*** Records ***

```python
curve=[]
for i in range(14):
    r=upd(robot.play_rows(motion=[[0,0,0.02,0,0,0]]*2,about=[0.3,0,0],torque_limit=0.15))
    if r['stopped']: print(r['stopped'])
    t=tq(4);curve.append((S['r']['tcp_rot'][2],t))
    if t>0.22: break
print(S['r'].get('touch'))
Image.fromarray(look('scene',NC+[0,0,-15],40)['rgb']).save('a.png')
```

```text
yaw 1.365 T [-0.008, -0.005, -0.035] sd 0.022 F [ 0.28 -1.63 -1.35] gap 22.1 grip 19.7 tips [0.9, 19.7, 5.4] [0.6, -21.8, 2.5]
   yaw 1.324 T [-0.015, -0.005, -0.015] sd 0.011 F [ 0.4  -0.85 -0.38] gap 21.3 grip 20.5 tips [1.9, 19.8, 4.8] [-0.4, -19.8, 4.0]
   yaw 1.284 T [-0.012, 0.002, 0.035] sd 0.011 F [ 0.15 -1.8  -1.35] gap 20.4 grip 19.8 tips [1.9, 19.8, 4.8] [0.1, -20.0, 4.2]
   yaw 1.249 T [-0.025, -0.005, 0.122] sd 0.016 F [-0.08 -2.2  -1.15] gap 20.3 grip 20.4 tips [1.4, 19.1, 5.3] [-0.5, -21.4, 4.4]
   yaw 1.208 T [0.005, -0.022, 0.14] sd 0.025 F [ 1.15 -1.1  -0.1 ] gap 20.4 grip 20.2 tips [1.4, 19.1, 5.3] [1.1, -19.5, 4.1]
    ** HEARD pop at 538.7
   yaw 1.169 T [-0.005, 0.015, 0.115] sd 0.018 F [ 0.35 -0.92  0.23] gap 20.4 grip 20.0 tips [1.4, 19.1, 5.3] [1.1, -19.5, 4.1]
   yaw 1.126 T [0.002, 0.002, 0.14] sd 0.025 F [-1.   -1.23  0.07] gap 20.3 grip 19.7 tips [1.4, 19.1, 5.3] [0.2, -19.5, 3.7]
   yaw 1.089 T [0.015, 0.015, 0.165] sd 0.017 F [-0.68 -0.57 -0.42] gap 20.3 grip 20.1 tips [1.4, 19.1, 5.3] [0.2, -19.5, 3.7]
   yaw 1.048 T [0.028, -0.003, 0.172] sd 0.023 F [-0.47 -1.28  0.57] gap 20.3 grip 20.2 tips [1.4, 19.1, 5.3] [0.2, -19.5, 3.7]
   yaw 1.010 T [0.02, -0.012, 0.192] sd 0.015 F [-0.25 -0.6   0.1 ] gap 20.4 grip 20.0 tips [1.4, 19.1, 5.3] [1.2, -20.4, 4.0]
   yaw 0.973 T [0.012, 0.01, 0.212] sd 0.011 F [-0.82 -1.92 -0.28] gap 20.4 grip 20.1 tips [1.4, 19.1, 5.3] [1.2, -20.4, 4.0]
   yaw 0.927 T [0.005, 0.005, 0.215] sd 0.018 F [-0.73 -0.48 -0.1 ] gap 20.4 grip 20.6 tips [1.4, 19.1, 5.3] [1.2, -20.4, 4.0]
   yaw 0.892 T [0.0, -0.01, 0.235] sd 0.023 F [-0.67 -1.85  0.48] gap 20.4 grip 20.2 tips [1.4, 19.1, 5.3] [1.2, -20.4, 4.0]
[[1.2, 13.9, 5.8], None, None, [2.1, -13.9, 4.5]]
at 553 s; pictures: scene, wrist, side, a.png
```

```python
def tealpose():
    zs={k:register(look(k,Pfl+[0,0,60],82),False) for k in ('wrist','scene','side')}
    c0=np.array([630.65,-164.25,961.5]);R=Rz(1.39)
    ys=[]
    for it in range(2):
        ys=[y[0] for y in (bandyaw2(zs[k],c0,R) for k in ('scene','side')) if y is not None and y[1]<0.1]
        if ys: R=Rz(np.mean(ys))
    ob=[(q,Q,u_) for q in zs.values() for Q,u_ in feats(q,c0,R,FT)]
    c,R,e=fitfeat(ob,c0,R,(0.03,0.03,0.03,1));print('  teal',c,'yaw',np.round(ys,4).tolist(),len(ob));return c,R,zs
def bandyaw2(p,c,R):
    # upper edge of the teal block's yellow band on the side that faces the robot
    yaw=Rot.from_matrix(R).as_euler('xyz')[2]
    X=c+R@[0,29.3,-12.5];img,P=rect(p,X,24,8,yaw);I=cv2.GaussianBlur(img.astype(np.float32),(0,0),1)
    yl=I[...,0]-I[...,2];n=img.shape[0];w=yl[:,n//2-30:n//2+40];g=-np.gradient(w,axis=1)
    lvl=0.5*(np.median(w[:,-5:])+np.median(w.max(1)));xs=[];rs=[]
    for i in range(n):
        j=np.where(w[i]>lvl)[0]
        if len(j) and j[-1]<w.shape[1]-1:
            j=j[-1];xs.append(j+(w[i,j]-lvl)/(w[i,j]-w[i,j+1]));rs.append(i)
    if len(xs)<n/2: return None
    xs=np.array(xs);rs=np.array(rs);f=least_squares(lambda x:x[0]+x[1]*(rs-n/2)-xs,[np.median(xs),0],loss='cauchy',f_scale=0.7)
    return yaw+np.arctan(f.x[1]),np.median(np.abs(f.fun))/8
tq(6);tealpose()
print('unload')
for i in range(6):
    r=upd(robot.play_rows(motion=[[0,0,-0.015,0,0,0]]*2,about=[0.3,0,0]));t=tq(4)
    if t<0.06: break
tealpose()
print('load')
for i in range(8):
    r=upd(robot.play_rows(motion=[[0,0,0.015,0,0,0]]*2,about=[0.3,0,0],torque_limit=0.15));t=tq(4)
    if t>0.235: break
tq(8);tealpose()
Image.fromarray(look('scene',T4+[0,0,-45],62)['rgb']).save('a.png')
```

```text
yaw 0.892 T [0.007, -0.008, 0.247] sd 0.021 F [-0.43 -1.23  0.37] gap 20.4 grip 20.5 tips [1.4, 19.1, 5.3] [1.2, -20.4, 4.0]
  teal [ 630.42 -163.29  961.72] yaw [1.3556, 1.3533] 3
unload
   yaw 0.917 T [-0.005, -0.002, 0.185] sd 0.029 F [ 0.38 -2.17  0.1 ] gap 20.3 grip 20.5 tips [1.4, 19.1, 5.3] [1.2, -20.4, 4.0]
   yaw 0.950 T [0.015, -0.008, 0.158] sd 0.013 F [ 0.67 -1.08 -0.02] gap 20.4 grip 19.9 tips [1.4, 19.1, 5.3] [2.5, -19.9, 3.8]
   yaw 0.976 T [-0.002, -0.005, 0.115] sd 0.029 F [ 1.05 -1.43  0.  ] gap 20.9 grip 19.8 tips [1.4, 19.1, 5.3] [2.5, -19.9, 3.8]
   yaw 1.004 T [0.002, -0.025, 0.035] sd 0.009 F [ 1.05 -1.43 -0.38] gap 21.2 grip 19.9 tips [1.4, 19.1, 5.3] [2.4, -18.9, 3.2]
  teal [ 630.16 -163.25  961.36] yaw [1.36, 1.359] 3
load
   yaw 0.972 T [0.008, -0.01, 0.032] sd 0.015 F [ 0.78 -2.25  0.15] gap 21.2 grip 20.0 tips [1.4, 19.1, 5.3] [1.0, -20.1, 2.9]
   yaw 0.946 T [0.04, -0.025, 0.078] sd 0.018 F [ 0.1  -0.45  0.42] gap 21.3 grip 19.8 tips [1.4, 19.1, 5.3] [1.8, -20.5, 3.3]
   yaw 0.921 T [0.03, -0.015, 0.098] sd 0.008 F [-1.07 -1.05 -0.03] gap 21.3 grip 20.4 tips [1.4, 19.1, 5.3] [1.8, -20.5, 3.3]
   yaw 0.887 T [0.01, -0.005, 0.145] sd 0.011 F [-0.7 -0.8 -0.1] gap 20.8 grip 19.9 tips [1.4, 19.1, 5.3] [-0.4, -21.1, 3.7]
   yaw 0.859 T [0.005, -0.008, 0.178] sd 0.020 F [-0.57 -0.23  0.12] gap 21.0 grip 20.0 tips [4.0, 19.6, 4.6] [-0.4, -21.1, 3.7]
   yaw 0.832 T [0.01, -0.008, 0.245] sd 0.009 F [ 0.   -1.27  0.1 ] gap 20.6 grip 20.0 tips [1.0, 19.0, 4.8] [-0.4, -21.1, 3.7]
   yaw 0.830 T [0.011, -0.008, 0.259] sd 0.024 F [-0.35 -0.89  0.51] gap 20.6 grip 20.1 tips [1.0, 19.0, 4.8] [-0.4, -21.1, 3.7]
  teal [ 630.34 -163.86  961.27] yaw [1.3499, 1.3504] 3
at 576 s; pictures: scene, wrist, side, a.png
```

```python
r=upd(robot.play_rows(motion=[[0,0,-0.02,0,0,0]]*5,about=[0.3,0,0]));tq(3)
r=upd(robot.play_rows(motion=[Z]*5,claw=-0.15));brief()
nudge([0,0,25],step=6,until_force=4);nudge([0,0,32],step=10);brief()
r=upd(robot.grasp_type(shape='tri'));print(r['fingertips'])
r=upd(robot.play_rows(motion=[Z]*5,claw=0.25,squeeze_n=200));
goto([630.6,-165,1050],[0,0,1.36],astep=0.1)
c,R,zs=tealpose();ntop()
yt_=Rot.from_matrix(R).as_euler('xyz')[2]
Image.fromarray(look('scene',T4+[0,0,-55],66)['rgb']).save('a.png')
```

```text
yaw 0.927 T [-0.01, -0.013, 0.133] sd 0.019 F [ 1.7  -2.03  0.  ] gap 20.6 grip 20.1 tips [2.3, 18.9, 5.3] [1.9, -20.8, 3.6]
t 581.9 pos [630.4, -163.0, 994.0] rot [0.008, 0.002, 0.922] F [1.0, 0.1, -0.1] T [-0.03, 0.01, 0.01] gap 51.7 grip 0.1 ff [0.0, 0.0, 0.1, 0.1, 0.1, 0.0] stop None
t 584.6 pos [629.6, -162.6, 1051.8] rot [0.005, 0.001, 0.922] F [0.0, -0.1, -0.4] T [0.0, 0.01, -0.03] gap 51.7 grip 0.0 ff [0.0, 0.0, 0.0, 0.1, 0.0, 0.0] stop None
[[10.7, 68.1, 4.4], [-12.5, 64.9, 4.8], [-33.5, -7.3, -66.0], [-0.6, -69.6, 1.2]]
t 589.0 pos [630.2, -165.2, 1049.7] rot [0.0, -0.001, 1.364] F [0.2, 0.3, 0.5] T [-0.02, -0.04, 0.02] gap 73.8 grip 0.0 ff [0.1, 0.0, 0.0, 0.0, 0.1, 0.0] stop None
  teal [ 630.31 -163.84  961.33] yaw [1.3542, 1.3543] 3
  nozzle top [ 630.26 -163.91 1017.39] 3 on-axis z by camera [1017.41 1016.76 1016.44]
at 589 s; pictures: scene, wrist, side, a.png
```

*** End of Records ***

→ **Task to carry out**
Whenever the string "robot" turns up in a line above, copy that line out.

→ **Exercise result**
    r=upd(robot.play_rows(motion=[[0,0,0.02,0,0,0]]*2,about=[0.3,0,0],torque_limit=0.15))
    # upper edge of the teal block's yellow band on the side that faces the robot
    r=upd(robot.play_rows(motion=[[0,0,-0.015,0,0,0]]*2,about=[0.3,0,0]));t=tq(4)
    r=upd(robot.play_rows(motion=[[0,0,0.015,0,0,0]]*2,about=[0.3,0,0],torque_limit=0.15));t=tq(4)
r=upd(robot.play_rows(motion=[[0,0,-0.02,0,0,0]]*5,about=[0.3,0,0]));tq(3)
r=upd(robot.play_rows(motion=[Z]*5,claw=-0.15));brief()
r=upd(robot.grasp_type(shape='tri'));print(r['fingertips'])
r=upd(robot.play_rows(motion=[Z]*5,claw=0.25,squeeze_n=200));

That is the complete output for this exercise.